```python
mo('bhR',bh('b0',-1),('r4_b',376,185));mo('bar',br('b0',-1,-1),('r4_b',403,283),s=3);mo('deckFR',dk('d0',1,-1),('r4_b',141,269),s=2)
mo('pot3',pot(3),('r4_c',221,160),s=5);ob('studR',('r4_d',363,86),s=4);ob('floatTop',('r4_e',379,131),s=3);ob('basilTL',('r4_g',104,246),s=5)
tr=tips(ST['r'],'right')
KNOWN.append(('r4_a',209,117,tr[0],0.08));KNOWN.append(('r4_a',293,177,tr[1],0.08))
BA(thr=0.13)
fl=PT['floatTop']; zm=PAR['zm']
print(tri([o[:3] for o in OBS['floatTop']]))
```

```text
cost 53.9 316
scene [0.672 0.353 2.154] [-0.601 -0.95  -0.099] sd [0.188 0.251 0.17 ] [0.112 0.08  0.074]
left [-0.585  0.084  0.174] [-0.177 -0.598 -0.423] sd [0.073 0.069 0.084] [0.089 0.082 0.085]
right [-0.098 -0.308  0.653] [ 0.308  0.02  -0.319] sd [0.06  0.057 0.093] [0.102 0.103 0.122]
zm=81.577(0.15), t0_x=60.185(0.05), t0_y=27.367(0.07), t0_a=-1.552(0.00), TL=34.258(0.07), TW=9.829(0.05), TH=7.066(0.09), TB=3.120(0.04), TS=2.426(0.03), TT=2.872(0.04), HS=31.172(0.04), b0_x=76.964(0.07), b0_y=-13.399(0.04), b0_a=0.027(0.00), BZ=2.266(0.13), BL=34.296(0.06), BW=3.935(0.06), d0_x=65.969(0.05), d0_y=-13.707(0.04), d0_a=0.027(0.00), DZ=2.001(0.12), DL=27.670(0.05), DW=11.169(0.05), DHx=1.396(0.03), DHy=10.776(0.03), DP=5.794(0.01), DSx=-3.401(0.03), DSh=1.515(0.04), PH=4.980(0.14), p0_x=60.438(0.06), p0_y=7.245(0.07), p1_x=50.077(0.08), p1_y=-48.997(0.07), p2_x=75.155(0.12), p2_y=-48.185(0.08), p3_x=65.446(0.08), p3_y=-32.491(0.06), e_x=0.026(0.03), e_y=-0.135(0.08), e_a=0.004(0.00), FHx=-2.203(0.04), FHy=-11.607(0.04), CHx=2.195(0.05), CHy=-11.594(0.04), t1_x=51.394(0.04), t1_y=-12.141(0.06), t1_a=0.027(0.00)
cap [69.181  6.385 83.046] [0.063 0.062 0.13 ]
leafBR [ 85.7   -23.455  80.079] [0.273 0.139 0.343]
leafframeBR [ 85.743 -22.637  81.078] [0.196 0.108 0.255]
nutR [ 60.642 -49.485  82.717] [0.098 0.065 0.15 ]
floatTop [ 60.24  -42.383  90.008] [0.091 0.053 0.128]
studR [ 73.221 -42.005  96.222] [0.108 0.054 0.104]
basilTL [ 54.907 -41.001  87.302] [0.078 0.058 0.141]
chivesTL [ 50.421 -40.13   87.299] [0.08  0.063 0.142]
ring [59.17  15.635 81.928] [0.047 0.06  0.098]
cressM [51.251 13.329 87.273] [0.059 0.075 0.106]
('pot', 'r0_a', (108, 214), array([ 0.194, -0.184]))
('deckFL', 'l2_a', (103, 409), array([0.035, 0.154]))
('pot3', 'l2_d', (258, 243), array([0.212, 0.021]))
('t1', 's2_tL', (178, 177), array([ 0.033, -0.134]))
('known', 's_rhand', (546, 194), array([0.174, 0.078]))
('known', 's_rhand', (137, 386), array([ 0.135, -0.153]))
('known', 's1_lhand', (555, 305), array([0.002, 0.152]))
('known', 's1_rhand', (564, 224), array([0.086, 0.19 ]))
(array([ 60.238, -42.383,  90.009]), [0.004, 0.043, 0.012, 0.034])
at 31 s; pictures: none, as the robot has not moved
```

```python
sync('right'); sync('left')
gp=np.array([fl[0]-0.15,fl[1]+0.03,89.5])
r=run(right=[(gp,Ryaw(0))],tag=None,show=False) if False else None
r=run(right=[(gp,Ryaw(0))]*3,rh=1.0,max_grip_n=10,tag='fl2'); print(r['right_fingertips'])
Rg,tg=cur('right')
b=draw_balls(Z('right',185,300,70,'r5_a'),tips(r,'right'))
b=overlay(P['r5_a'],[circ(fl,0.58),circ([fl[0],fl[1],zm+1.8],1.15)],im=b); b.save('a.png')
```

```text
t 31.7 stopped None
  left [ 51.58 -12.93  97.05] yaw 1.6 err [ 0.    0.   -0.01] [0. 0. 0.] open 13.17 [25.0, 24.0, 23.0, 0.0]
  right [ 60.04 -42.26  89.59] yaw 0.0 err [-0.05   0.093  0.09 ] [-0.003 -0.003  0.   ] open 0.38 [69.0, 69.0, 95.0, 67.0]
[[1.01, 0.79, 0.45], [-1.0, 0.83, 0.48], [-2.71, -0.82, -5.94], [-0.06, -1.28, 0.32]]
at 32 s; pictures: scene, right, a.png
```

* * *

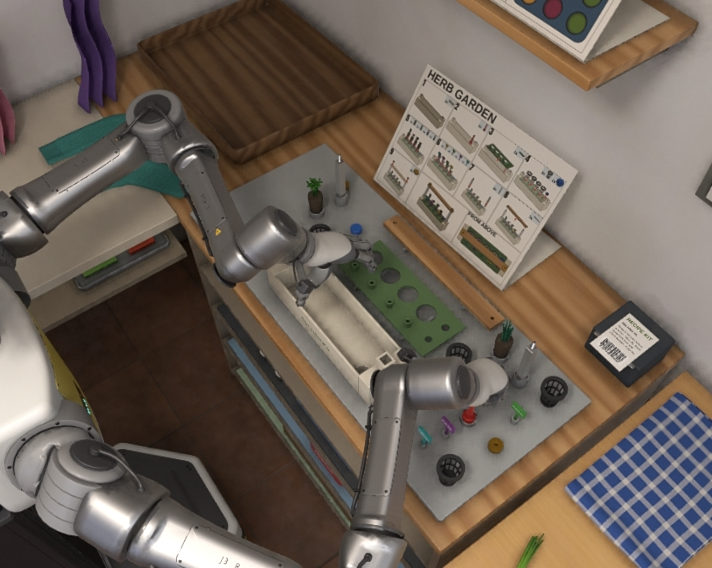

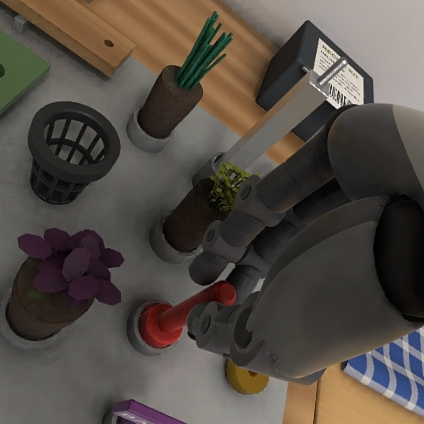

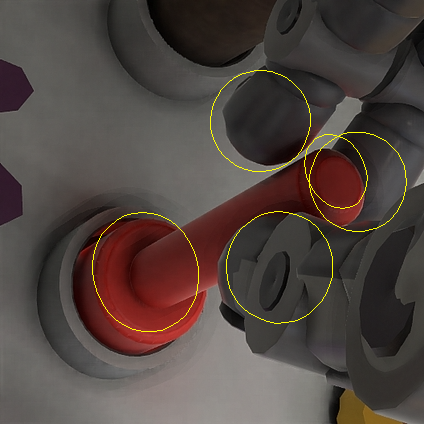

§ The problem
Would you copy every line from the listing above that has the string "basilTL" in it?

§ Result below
mo('pot3',pot(3),('r4_c',221,160),s=5);ob('studR',('r4_d',363,86),s=4);ob('floatTop',('r4_e',379,131),s=3);ob('basilTL',('r4_g',104,246),s=5)
basilTL [ 54.907 -41.001  87.302] [0.078 0.058 0.141]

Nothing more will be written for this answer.